What follows is an opinion from a United States Court of Appeals.
Intervenors who participated as parties at the courts of appeals should be counted as either appellants or respondents when it can be determined whose position they supported. For example, if there were two plaintiffs who lost in district court, appealed, and were joined by four intervenors who also asked the court of appeals to reverse the district court, the number of appellants should be coded as six.
In some cases there is some confusion over who should be listed as the appellant and who as the respondent. This confusion is primarily the result of the presence of multiple docket numbers consolidated into a single appeal that is disposed of by a single opinion. Most frequently, this occurs when there are cross appeals and/or when one litigant sued (or was sued by) multiple litigants that were originally filed in district court as separate actions. The coding rule followed in such cases should be to go strictly by the designation provided in the title of the case. The first person listed in the title as the appellant should be coded as the appellant even if they subsequently appeared in a second docket number as the respondent and regardless of who was characterized as the appellant in the opinion.

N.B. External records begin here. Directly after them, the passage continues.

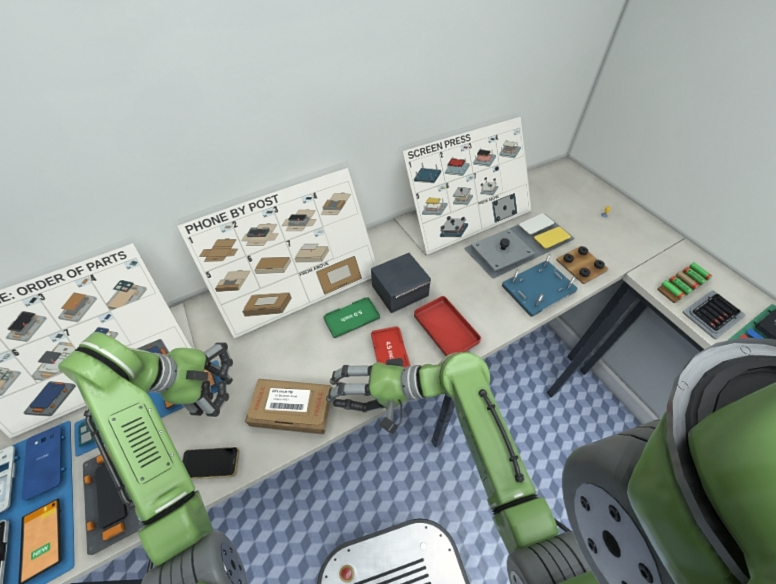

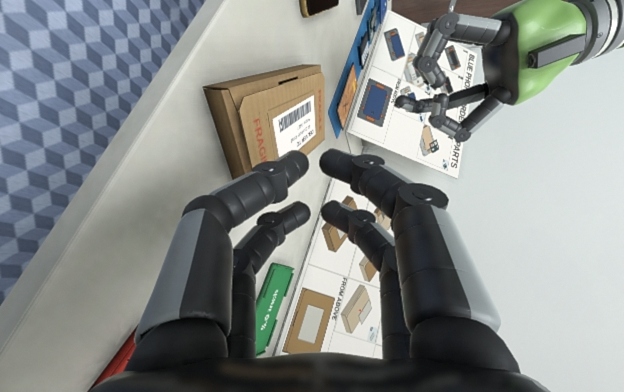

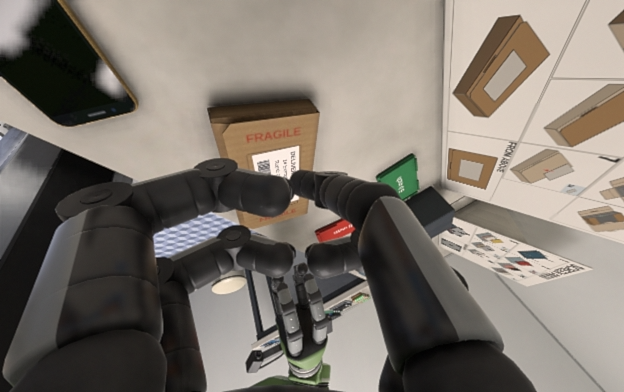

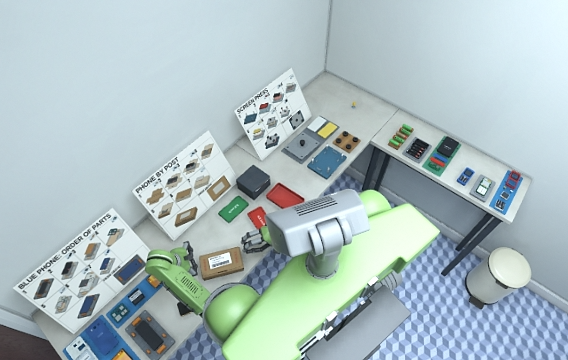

To clarify the coding conventions, consider the following hypothetical case in which the US Justice Department sues a labor union to strike down a racially discriminatory seniority system and the corporation (siding with the position of its union) simultaneously sues the government to get an injunction to block enforcement of the relevant civil rights law. From a district court decision that consolidated the two suits and declared the seniority system illegal but refused to impose financial penalties on the union, the corporation appeals and the government and union file cross appeals from the decision in the suit brought by the government. Assume the case was listed in the Federal Reporter as follows:
United States of America,
Plaintiff, Appellant
v
International Brotherhood of Widget Workers,AFL-CIO
Defendant, Appellee.
International Brotherhood of Widget Workers,AFL-CIO
Defendants, Cross-appellants
v
United States of America.
Widgets, Inc. & Susan Kuersten Sheehan, President & Chairman
of the Board
Plaintiff, Appellants,
v
United States of America,
Defendant, Appellee.
This case should be coded as follows:Appellant = United States, Respondents = International Brotherhood of Widget Workers Widgets, Inc., Total number of appellants = 1, Number of appellants that fall into the category "the federal government, its agencies, and officials" = 1, Total number of respondents = 3, Number of respondents that fall into the category "private business and its executives" = 2, Number of respondents that fall into the category "groups and associations" = 1.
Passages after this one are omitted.